柳田邦男さんは、高裁判決文の「初歩的なミス」「あってはならない誤り」を批判し、ミスに初歩的、専門的の区分はない、ヒューマンエラーを絶対許さないとの前提で安全対策を考えたら、そのシステムは崩壊すると述べておられます。「人間は間違える」ことを前提に、対策を考えるべきと主張しておられます。そして、現場の個人を厳罰に処しても、関係者が萎縮し、事故の背景や構造が分析されない、不利益なことを黙秘すると真相究明ができないことを指摘しておられます。

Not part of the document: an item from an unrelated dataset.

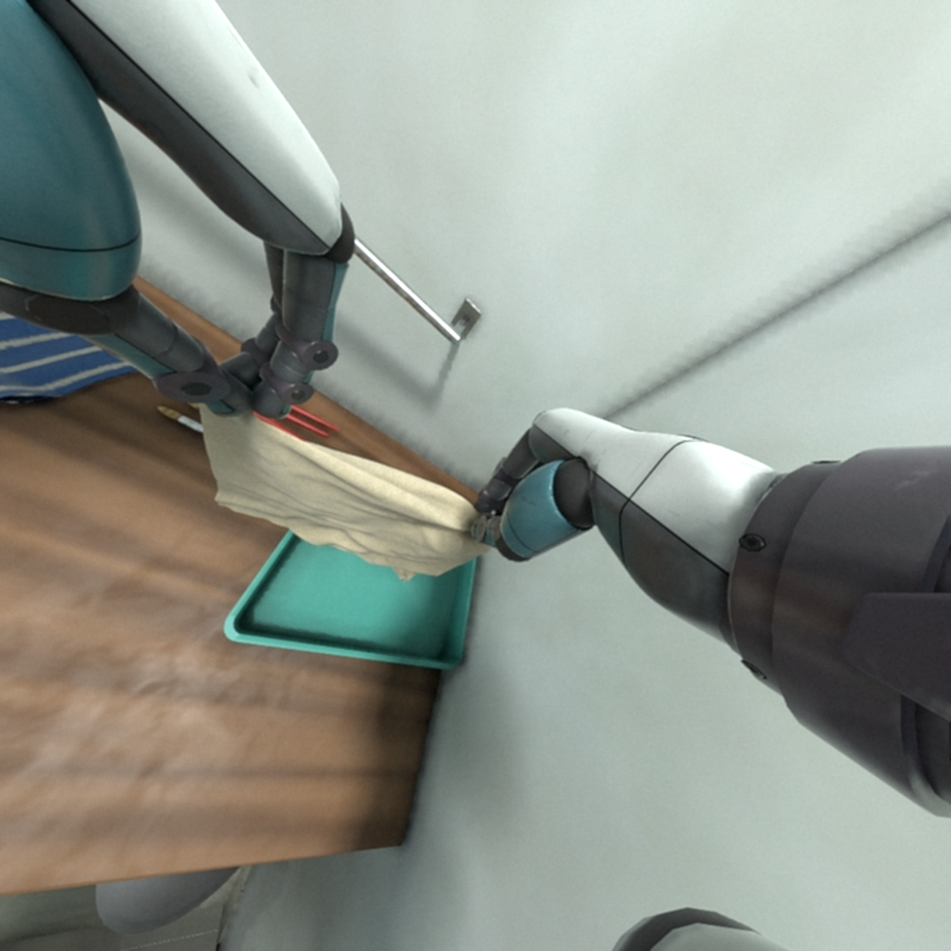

池田茂穂さんは、検察の限界を述べておられます。その際、「日本の行政はどちらかというと、消費者より製造者の側に立っている場合が多いように思う。国土交通省や航空・鉄道事故調査委員会は事実を解明すると言っているが、実際はこうしたさまざまな力学の中で真実が隠され、核心に迫れていないのではないだろうか」と指摘しています。
佐藤健宗さんは、刑事裁判ではできない事故調査を、第三者機関が行う必要を述べておられます。そして、アメリカに比べ、国交省の役人が調査官になるようでは、中立性に疑問が残ると述べておられます。
詳しくは、原文をお読みください。

車減少社会の到来

日経新聞が19日から、「縮むクルマ経済」を連載していました。主要先進国で初めて、日本の自動車保有台数が減り始めました。当然、予測されたことですが。少子高齢化に、若者の車離れ、ガソリン高が追い打ちをかけました。それは、自動車業界だけでなく、ロードサイド型の小売業・飲食店・娯楽産業に、モデルの転換を迫ります。これについては、連載を読んでください。
さらに、道路建設をはじめとする公共事業や、公共交通とまちづくりの哲学も、これまでの方向を変える必要があります。コンパクトシティーは、その一つの考えです。産業界は市場経済が淘汰してくれますが、公共事業やまちづくりは、政治と国民が考えを変えないと、方向転換できません。